Naomi Harris, one of the co-founders of the USSW and employee of Waffle House in Columbia, South Carolina, went on strike with her co-workers in July for better working conditions. Waffle House workers did not run for union elections with the NLRB, but simply demanded changes like better equipment and an end to a policy that automatically deducted meal expenses from wages.
“The spotlight is on this company, and now you have the public eye,” Harris said of the campaign. “So you have no choice but to do what they have to do: meet our demands. »
But it remains to be seen whether Waffle House will eventually accede to the workers’ demands. The company has accepted at least one request — to repair the site’s air conditioning system — and negotiations are ongoing, a USSW spokesperson said.
In a statement, Waffle House spokesperson Njeri Boss said the company was proud to address workers’ concerns.
“Our leadership team met with our associates in the Columbia, SC unit, some who participated in the short strike and some who did not,” Boss said. “We have already worked on most of the issues discussed and are working on others.” (USSW disputed that Waffle House had moved on a request other than AC.)
The challenges of organizing retail workers are compounded in the South by the legacy of slavery and Jim Crow laws, said Jennifer Sherer, senior state policy coordinator at Economic Policy. Institute, from left. Successful efforts by Southern industrial interests to exclude agricultural and domestic workers from federal labor relations law have had an outsized impact on black Southerners, Sherer said.

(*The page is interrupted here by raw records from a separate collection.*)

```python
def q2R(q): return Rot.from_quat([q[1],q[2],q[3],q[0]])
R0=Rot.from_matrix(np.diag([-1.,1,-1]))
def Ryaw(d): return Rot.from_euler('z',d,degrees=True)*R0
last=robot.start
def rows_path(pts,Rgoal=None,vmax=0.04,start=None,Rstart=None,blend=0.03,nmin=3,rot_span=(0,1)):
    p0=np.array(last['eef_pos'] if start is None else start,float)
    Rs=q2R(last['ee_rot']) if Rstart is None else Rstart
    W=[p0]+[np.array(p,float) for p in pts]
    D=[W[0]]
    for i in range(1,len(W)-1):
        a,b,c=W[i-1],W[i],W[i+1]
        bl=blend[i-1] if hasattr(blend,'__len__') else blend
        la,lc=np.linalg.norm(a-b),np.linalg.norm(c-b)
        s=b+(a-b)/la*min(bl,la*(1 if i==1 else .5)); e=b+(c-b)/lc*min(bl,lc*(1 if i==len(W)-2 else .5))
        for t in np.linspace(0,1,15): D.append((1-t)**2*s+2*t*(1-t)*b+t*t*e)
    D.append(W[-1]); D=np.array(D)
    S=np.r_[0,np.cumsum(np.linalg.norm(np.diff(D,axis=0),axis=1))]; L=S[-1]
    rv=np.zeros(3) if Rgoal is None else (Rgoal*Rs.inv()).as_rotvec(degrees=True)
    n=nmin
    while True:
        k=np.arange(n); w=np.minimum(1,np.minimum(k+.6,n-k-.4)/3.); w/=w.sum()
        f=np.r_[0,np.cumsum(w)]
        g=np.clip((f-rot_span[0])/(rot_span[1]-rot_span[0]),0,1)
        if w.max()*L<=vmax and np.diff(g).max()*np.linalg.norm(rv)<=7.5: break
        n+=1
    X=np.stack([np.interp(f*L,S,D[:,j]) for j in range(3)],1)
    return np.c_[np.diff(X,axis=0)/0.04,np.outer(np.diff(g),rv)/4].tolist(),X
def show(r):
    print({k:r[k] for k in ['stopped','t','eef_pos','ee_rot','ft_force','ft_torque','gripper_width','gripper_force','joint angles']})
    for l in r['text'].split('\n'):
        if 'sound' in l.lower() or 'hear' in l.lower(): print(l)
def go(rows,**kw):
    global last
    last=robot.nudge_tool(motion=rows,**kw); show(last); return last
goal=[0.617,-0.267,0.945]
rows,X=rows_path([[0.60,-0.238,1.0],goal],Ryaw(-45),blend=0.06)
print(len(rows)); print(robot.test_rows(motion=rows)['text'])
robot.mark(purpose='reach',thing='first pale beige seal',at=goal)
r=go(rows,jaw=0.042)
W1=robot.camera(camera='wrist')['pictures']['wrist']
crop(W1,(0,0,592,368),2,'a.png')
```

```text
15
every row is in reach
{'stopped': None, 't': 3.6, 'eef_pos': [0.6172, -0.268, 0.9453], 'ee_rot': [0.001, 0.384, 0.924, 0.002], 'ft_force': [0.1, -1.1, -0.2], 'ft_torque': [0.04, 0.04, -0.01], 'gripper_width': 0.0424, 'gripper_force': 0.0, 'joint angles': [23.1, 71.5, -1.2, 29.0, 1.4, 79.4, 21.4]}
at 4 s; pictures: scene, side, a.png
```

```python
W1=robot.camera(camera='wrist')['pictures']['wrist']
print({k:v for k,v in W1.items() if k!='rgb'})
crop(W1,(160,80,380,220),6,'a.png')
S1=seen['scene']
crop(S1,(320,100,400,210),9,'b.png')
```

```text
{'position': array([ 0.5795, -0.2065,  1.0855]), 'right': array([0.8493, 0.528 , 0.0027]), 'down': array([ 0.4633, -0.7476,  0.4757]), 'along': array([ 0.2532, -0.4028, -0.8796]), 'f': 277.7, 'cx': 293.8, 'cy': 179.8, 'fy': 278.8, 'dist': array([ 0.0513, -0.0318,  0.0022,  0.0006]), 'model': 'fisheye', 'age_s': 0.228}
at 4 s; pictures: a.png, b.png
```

This meant that these workers were excluded from minimum wage and overtime protections. While domestic workers must now be paid at least the minimum wage, home-based workers still do not enjoy overtime protection.
“Domestic workers were intentionally removed because at that time it was mostly black women,” said Hillary Holley, senior director of civic engagement at the National Domestic Workers Alliance.
Among the recruitment tactics employed by the NDWA: talking with nannies in parks and courting home helpers from bus stops. The organization is advocating for a domestic worker “Bill of Rights” that guarantees minimum protections, including benefits afforded to employees under federal labor law.
Washington, DC, recently became the latest city to adopt such protections, while national legislation will be reintroduced this month, NDWA spokeswoman Daniela Perez said.
The pandemic has also caused service workers to make collective decisions as business closures have given them time to reflect on their terms, organizer Jen Hampton said. A three-decade veteran of the restaurant business, Hampton today serves as the head of Asheville Food and Beverage United and the Western North Carolina Workers’ Assembly.
Hampton said he met local food service workers who believed it was literally illegal for them to organize in North Carolina. She attributes this mistaken belief to widespread anti-union sentiment in her community and a state law restricting bargaining among public sector employees.
“We just stopped saying the U word for a while,” Hampton said of the early organizing efforts. But now, after more than two years of organizing, her efforts have grown from a local Facebook group to a union affiliated with Restaurant Workers United, she said.
Union organizers have expressed optimism that bringing in workers from places least favorable to unions could have an impact on workers nationwide. A Treasury Department report released late last month indicates an increase benefits of union power the middle class and the economy in general.
National labor laws — including the Democrat-backed Protecting the Right to Organize (PRO) Act, which would make it easier for more workers to unionize and allow the NLRB to fine employers — is blocked in Congress. UNITE HERE’s Taylor said this means it’s time for unions to take bigger risks on larger groups of workers and new sectors in the South.
“If you change the South, you change America,” Taylor said.